Research

The main focus is on mathematical modelling in engineering. However, theoretically oriented research in analysis and stochastics and practical research in biomechanics is undertaken as well.

The two main research subjects of the unit are:


Partial differential equations and dynamical systems.

The research topics comprise:

  • Generalized solutions to nonlinear partial differential equations, propagation of singularities in linear partial differential equations with discontinuous coefficients, stochastic partial differential equations, algebras of generalized functions, Fourier integral operators. → Michael Oberguggenberger
  • Inverse problems, ill-posed problems, imaging and optimization, kinetic theory and statistical mechanics, shock and delta wave solutions to quasilinear hyperbolic systems. →  Lukas Neumann
  • Linear partial differential equations and systems, fundamental solutions and Green's functions, linear theory of generalized functions, functional analysis. → Peter Wagner
  • Multibody simulations, coupled systems of ordinary and partial differential equations. → Robert Eberle


In all these fields, contributions cover theory (development of new mathematical concepts and methods) and applications in physics and in the engineering sciences, especially in elasticity.
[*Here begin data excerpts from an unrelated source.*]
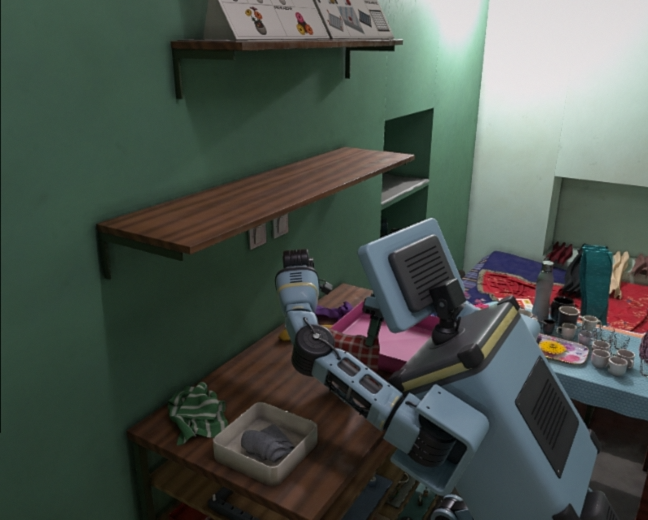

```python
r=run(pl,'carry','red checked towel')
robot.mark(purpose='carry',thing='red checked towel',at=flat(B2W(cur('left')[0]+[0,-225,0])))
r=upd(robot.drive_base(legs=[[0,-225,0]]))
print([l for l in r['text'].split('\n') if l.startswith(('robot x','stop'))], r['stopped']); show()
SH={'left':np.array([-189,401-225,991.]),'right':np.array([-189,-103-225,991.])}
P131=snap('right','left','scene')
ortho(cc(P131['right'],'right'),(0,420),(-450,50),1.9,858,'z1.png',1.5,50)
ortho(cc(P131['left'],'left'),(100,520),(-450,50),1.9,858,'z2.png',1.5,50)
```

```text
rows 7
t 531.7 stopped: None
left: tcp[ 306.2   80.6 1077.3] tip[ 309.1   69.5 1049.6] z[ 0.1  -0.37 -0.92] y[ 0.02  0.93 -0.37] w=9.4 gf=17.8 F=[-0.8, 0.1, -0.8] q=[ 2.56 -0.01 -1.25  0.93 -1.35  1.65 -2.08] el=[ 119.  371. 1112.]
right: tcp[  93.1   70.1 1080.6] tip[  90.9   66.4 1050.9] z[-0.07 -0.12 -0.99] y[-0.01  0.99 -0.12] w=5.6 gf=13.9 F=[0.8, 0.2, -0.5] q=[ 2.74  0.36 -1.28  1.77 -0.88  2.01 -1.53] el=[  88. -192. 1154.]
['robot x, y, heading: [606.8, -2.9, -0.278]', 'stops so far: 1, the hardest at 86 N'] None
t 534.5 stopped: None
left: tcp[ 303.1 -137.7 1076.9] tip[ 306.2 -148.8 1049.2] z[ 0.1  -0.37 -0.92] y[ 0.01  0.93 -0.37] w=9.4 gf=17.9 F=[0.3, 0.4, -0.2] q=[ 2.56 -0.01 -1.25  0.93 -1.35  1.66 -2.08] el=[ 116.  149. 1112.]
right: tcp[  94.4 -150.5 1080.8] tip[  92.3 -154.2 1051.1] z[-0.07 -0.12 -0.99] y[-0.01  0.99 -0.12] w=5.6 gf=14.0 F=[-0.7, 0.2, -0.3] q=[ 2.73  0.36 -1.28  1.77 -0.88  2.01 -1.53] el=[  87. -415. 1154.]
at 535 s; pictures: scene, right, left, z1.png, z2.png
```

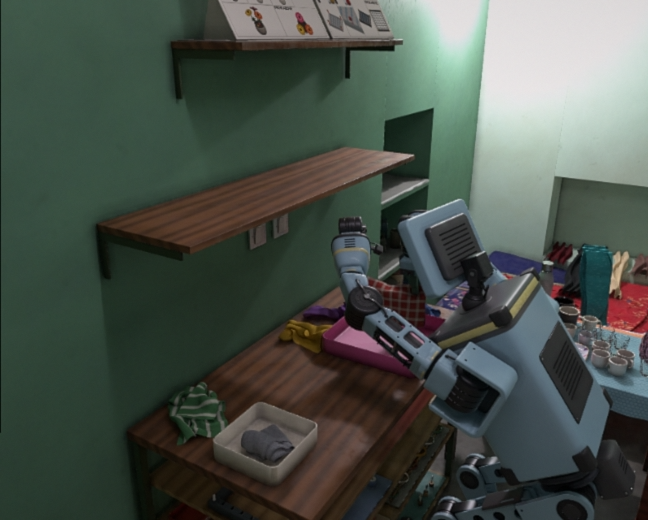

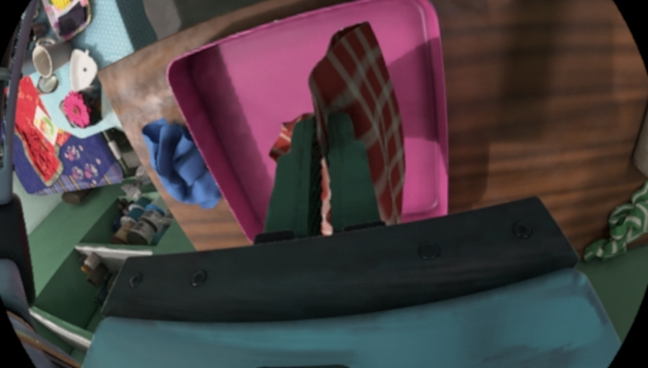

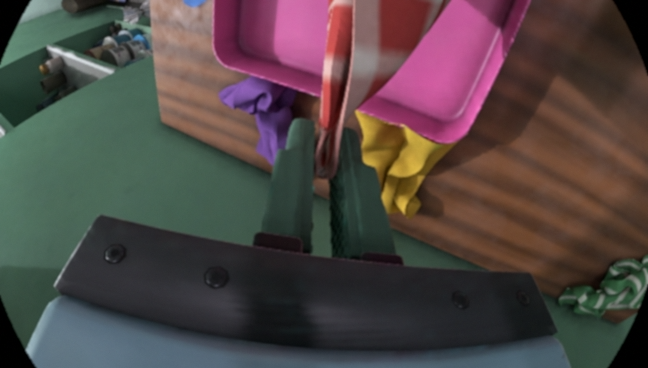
Stochastic, probabilistic and generalized probabilistic methods. 

The research topics cover the development of new mathematical methods and applications in engineering sciences, risk analysis, operations research and biomechanics. They comprise:

  • Classical probabilistic methods and Monte-Carlo simulation.
  • Imprecise probabilities such as families of probability measures or random sets.
  • Non-probabilistic methods using intervals and fuzzy sets.

Learn more  ...

Robert Eberle, Thomas Fetz, Michael Oberguggenberger


 

The unit is well imbedded in the international research communities in the mentioned fields. The unit is also actively engaged in the research center Computational Engineering. An additional important activity of the unit is advice and consultations of other units of the faculty on mathematical questions arising in engineering research. The resulting collaboration frequently leads to joint publications. Traditionally, the unit’s research has been funded by the Austrian Science Fund (FWF). In recent years collaboration with industrial partners has been intensified, which resulted in a number of research projects financed by the Austrian Research Promotion Agency (FFG) as well as third-party funded industrial projects.
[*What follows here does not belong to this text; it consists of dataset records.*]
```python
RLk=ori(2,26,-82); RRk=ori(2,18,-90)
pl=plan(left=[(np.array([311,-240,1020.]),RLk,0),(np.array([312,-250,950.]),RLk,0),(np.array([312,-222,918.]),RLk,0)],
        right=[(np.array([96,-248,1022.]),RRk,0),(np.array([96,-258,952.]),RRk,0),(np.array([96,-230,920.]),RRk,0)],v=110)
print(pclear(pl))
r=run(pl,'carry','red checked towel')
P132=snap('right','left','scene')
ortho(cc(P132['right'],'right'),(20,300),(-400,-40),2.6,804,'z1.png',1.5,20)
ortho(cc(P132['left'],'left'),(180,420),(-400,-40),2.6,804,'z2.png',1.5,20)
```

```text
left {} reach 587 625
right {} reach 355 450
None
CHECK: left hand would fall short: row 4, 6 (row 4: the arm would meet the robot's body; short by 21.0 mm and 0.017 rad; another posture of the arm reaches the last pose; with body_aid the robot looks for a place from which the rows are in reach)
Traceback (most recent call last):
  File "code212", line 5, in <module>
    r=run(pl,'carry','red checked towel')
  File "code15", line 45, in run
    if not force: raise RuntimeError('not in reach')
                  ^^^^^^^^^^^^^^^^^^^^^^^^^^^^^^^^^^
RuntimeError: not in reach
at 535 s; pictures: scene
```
Some typical examples of recent research results include: wave propagation in discontinuous continua [1], multibody simulations with stochastic effects [2], imprecise probability and Monte Carlo simulation with applications in reliability [3], inverse problems and optimization [4], strongly singular solutions in the systems of gas kinetics [5].
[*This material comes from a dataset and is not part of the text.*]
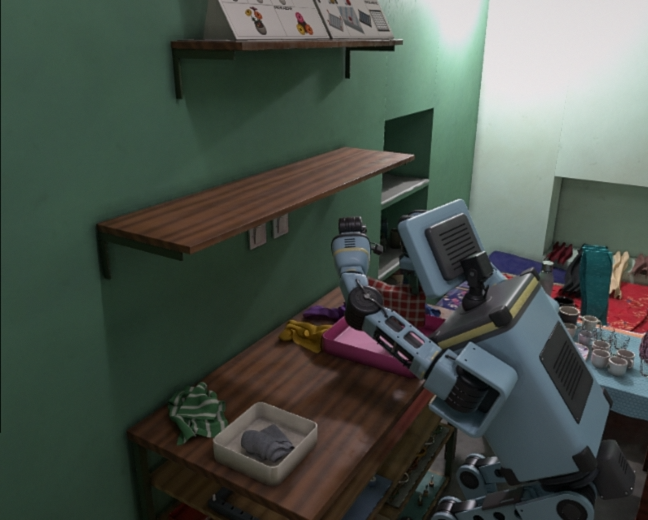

[1]  Deguchi, M. Oberguggenberger, Propagation of singularities for generalized solutions to wave equations with discontinuous coefficients. SIAM J. Math. Analysis 48 (2016), 397-442, https://doi.org/10.1137/15M1032661.

[2]  Eberle, P. Kaps, M. Oberguggenberger, A multibody simulation study of alpine ski vibrations caused by random slope roughness. Journal of Sound and Vibration 446 (2019), 225-237, https://doi.org/10.1016/j.jsv.2019.01.035.

[3]  Fetz, M. Oberguggenberger: Imprecise random variables, random sets, and Monte Carlo simulation. International Journal of Approximate Reasoning 78 (2016), 252-264, http://dx.doi.org/10.1016/j.ijar.2016.06.012.

[4]  Rabanser, L. Neumann, M. Haltmeier, Analysis of the Block Coordinate Descent Method for Linear Ill-Posed Problems. SIAM Journal on Imaging Sciences 12/4 (2019), 1808-1832, https://doi.org/10.1137/19M1243956.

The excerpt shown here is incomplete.